What does the dual gauge field have to do with topology?

Question

The dual gauge field, $V$, is defined by $$^{\star}F(V)=F(A),$$ where $F$ is the field strength. The 't Hooft operator $\exp(i\int_C V)$ creates the trajectory of a magnetic particle along $C$. But I don't really understand what this has to do with topology? There are two topological quantities that I am aware of:

• The topological number of a four-dimensional configuration which is a pure gauge at infinity ($S^3_{\infty}$) is $$\int d^4x\,\operatorname{tr}(F \tilde F).$$
• The winding number of a gauge transformation $\Omega(\mathbf x)$ is $$\int d^3x\,\epsilon^{ijk}\operatorname{tr}(\Omega^{-1}\partial_i \Omega~ \Omega^{-1}\partial_j \Omega ~\Omega^{-1}\partial_k \Omega).$$

However, neither of these allows me to compute the topological charge of a magnetic particle.

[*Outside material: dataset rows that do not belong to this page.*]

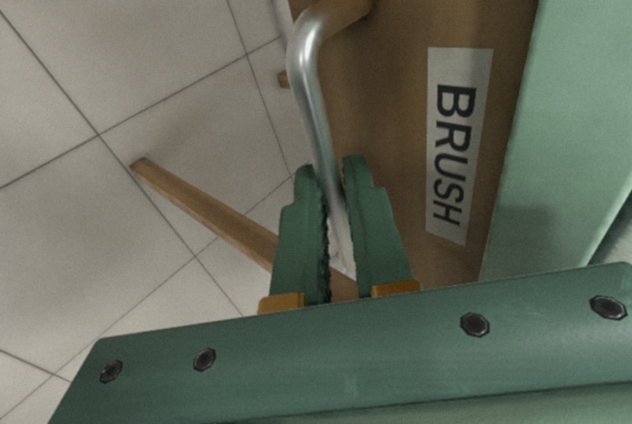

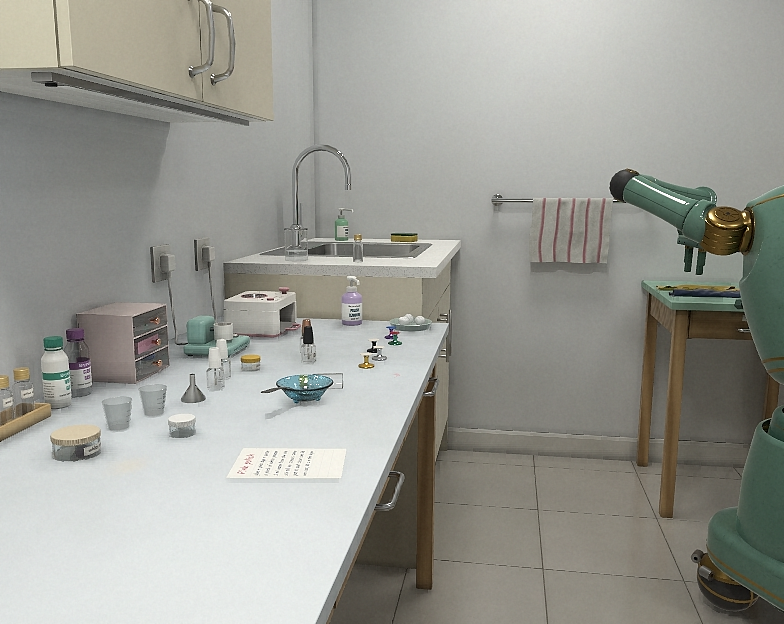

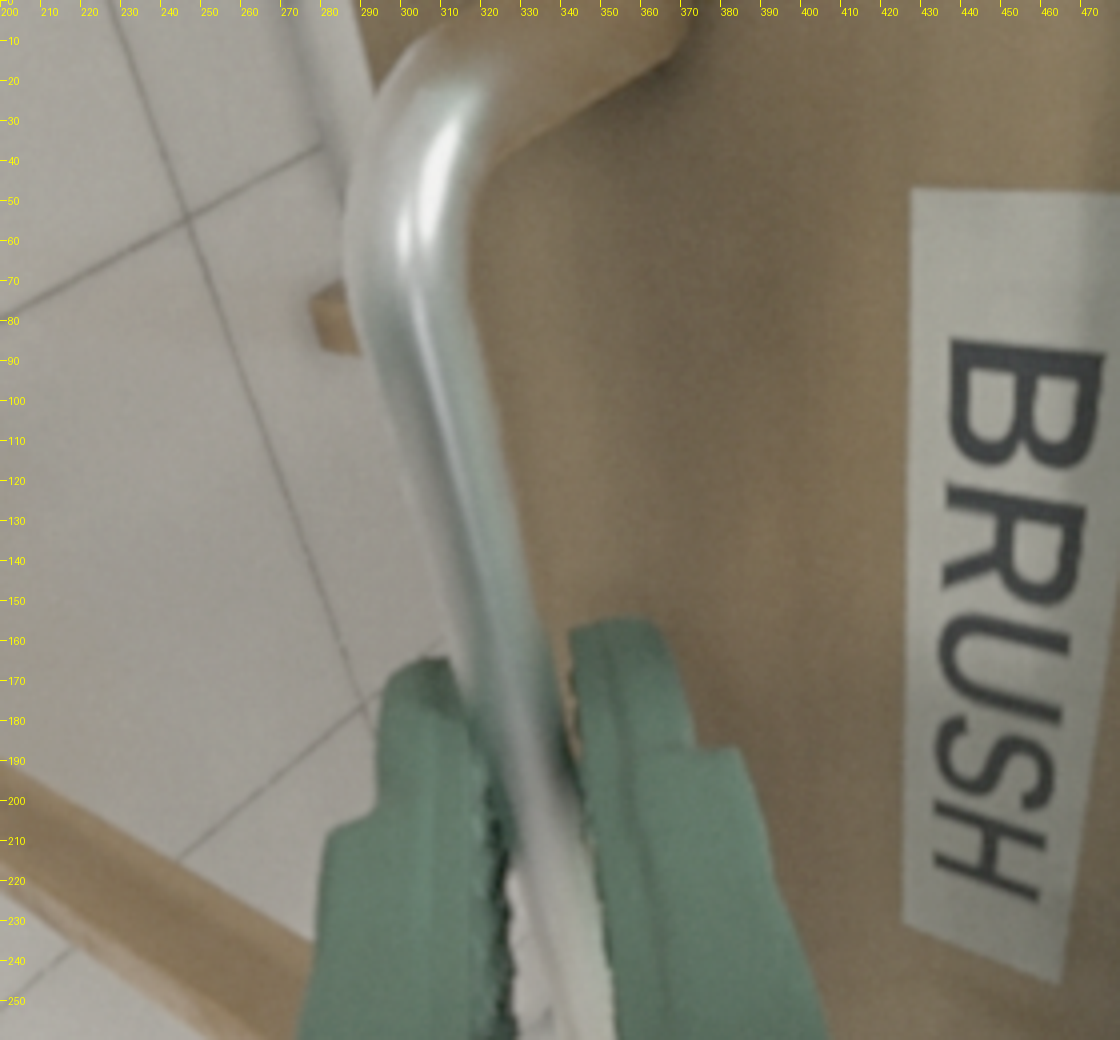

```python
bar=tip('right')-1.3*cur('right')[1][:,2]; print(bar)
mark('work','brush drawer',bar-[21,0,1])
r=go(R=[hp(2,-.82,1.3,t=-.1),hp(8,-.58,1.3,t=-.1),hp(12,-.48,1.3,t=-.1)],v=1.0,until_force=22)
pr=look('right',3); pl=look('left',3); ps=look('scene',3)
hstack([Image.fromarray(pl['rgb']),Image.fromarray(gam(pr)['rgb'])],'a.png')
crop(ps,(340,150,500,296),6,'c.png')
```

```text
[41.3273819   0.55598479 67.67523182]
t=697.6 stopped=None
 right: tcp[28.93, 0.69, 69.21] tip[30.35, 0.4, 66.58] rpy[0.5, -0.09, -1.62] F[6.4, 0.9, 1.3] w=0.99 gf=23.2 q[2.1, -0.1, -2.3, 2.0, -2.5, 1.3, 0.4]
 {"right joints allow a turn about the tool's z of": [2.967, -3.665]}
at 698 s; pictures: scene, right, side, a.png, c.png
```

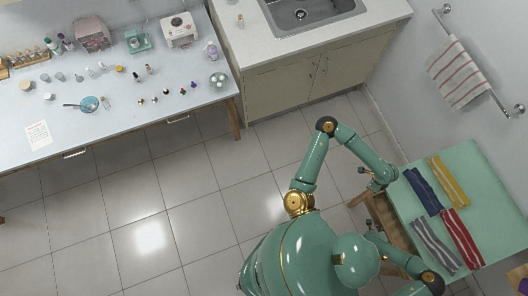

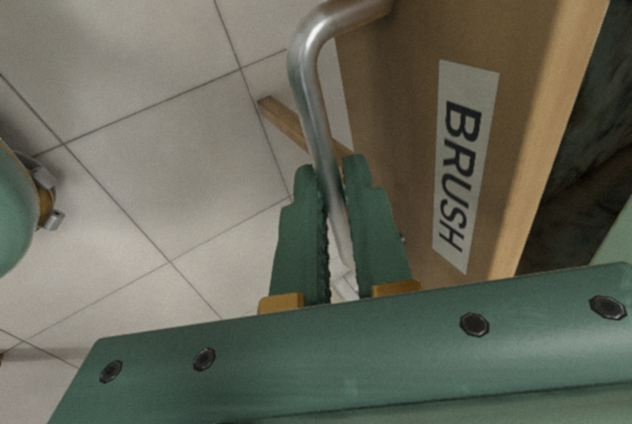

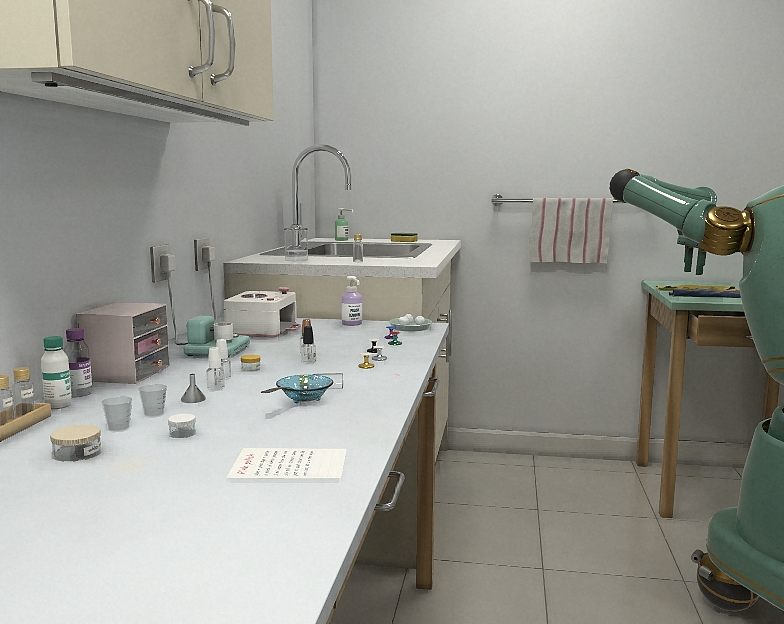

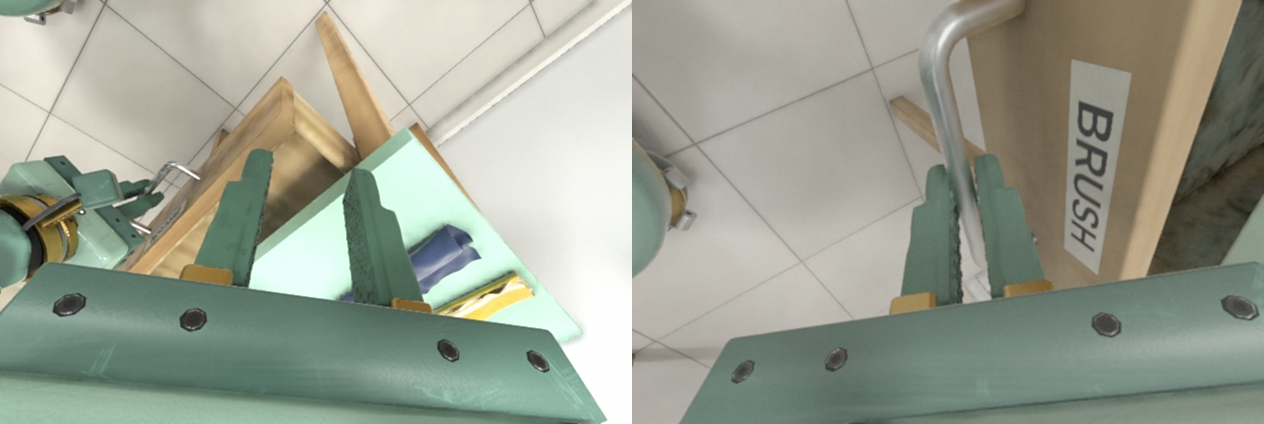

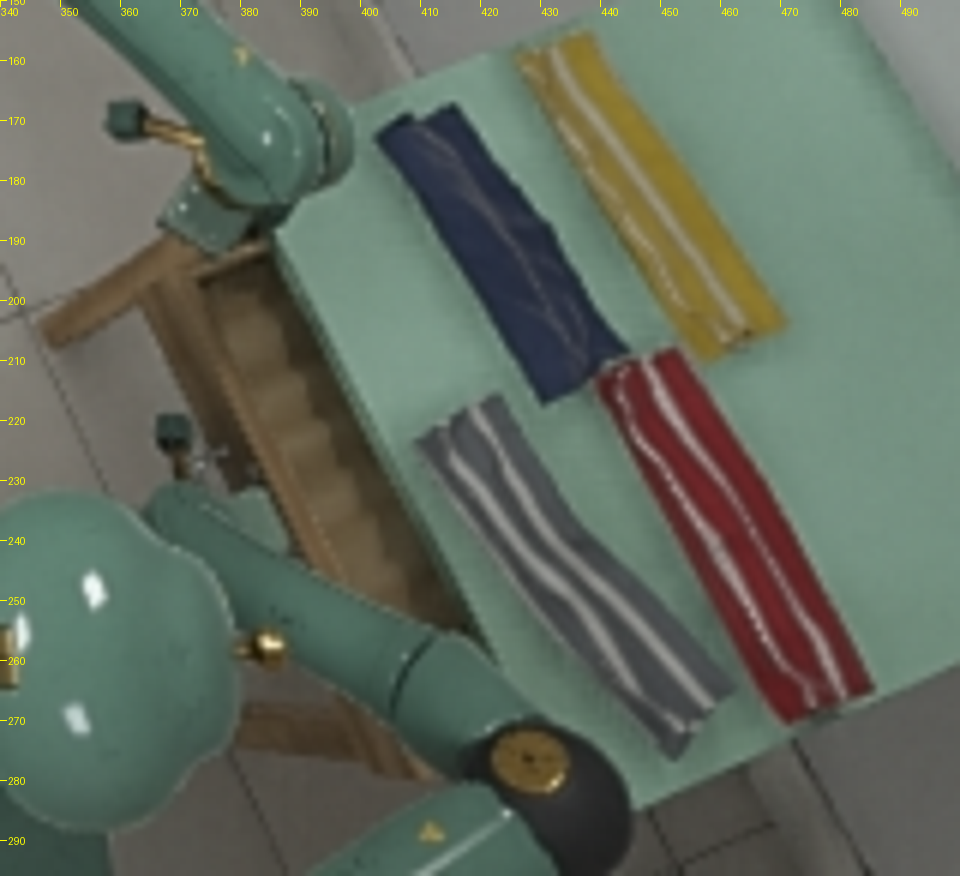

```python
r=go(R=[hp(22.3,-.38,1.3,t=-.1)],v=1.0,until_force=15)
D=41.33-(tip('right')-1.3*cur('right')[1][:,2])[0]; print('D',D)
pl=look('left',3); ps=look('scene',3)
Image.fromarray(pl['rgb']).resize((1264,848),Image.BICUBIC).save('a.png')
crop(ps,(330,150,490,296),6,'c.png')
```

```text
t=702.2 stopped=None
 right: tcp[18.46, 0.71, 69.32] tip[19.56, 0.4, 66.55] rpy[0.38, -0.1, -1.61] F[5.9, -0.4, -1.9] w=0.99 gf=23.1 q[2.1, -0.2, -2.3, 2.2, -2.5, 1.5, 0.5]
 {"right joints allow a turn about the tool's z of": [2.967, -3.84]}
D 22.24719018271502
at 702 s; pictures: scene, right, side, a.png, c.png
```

So my question is: How can I conclude that the magnetic particle is a topological excitation?

Answer 1

The 't Hooft operator creates a magnetic field which is a delta function smeared along the curve $C$. In this question here it was shown that a gauge transformation which is singular (i.e. multivalued) on a curve $C$ produces a magnetic field that is a delta function smeared along $C$. Therefore, the effect of the 't Hooft operator is to act with a singular gauge transformation of this kind.

But such gauge transformations are classified by $\mathbb Z^{N-1}$ ($N$ being the number of colors), which counts the winding of the $(N-1)$ $U(1)$'s of the Cartan subgroup around the curve $C$. So such a singular gauge transformation is said to create a magnetic monopole with charge $m\in\mathbb Z^{N-1}$.